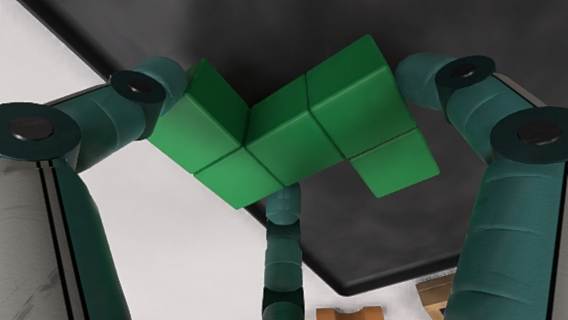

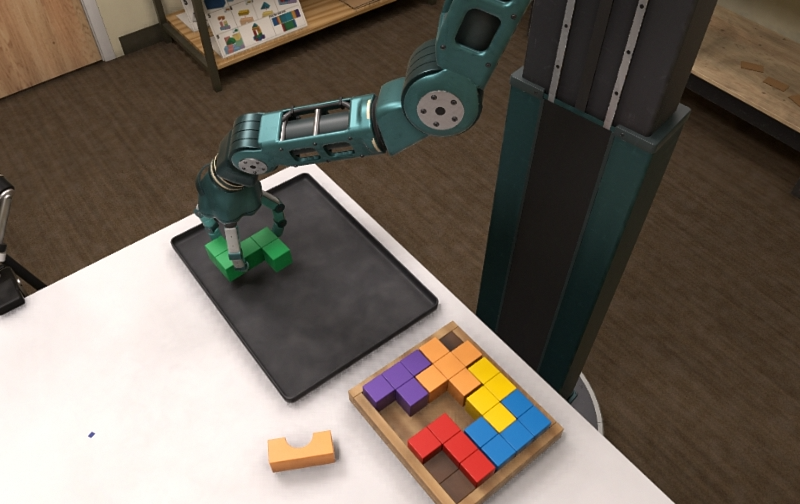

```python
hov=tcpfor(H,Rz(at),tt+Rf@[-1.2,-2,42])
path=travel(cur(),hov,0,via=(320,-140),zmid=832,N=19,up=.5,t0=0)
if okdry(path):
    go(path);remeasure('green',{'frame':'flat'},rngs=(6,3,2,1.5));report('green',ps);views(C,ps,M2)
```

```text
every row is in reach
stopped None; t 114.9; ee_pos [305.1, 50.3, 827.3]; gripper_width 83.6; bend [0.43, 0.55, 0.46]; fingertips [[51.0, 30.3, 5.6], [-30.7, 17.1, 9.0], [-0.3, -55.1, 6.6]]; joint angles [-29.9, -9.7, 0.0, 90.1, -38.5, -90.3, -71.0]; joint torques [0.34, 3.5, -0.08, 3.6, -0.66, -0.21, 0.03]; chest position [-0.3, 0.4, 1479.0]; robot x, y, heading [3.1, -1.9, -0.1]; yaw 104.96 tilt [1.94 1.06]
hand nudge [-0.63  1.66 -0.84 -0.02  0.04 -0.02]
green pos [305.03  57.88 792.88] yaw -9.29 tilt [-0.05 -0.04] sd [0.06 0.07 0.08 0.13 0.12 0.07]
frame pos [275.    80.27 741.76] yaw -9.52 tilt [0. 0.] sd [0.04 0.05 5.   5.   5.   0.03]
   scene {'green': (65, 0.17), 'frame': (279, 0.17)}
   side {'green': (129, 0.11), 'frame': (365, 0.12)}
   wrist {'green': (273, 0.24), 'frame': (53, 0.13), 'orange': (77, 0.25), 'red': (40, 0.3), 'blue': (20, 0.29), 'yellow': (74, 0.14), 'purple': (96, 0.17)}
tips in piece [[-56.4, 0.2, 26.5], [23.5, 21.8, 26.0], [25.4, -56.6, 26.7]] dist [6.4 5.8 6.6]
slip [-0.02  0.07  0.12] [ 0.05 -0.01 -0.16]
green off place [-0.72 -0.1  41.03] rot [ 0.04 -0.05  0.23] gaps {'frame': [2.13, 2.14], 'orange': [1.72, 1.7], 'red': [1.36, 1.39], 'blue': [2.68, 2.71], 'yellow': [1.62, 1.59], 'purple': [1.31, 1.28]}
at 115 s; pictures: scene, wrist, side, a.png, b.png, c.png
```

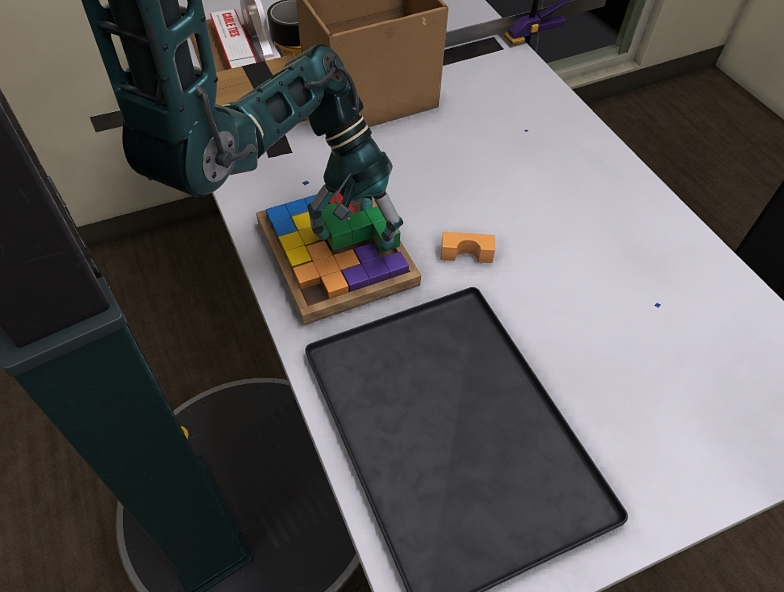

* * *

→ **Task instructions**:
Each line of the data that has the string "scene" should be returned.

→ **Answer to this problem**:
   scene {'green': (65, 0.17), 'frame': (279, 0.17)}
at 115 s; pictures: scene, wrist, side, a.png, b.png, c.png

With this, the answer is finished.